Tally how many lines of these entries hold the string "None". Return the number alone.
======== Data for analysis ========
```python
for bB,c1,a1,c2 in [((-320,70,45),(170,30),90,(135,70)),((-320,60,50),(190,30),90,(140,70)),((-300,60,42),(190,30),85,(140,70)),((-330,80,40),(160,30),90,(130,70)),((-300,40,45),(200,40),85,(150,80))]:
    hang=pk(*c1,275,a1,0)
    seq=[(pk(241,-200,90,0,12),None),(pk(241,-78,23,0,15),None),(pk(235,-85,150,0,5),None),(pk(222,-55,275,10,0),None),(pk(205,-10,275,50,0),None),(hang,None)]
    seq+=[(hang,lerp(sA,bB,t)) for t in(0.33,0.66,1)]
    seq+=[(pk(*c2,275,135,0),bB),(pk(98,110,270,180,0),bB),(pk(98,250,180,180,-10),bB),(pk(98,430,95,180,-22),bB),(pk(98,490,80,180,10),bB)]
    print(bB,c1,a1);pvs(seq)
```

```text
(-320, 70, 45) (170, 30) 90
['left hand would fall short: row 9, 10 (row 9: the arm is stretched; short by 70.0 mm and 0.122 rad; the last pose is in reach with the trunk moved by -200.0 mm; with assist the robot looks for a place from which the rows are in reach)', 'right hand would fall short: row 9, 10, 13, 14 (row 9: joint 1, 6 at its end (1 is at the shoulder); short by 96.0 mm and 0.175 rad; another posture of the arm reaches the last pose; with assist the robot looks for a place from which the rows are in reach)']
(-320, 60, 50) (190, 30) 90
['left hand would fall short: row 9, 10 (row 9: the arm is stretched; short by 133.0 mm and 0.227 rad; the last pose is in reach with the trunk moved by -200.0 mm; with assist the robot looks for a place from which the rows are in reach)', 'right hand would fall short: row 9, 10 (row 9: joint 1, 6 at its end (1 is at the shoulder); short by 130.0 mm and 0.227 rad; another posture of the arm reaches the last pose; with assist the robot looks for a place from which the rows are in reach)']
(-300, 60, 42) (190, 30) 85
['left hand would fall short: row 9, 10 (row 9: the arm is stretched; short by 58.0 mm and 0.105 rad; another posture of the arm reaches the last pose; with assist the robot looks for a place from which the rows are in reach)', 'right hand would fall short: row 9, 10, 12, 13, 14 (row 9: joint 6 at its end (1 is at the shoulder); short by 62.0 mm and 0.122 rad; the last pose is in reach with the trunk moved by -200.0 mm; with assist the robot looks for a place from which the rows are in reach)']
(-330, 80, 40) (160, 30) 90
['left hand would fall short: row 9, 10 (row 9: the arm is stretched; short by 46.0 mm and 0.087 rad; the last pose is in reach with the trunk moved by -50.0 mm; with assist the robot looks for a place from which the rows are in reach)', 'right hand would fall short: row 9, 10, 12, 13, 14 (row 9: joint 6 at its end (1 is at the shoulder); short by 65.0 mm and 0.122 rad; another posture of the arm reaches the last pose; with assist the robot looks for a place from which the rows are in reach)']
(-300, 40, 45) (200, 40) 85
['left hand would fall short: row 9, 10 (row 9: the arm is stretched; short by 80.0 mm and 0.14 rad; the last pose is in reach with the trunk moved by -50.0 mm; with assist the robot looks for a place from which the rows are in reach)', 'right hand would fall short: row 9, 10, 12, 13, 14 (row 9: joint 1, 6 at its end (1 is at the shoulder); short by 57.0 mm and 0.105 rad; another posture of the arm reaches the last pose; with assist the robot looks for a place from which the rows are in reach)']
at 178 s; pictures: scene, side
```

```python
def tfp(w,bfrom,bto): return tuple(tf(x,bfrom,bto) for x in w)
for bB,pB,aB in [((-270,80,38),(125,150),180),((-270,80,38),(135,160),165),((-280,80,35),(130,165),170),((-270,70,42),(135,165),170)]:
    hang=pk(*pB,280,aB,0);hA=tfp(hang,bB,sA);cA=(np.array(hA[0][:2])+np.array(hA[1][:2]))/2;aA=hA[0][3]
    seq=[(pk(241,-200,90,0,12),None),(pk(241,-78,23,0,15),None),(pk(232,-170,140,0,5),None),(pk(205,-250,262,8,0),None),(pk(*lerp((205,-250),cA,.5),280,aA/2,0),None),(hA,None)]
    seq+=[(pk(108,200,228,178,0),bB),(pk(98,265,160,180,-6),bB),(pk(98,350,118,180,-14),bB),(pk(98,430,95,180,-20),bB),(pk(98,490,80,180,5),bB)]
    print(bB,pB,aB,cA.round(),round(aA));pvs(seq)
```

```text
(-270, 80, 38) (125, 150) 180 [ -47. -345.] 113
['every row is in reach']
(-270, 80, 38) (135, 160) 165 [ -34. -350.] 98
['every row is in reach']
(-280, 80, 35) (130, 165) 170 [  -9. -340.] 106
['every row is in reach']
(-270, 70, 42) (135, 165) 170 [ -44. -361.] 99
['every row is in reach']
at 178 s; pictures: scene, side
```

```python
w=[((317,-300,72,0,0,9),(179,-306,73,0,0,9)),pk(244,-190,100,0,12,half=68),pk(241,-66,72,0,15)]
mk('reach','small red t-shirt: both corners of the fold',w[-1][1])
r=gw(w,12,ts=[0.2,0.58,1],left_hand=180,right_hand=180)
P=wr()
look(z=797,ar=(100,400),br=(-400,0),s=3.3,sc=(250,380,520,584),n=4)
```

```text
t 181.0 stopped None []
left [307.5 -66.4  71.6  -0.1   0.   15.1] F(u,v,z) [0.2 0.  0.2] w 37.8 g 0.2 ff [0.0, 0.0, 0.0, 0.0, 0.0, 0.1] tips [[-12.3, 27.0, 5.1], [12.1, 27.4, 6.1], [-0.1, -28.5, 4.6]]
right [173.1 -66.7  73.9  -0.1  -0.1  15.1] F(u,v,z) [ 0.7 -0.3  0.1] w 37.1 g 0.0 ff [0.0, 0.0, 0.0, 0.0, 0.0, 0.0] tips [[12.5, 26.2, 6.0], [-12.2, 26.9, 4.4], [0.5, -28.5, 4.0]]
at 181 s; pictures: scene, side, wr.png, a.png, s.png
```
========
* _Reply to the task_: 3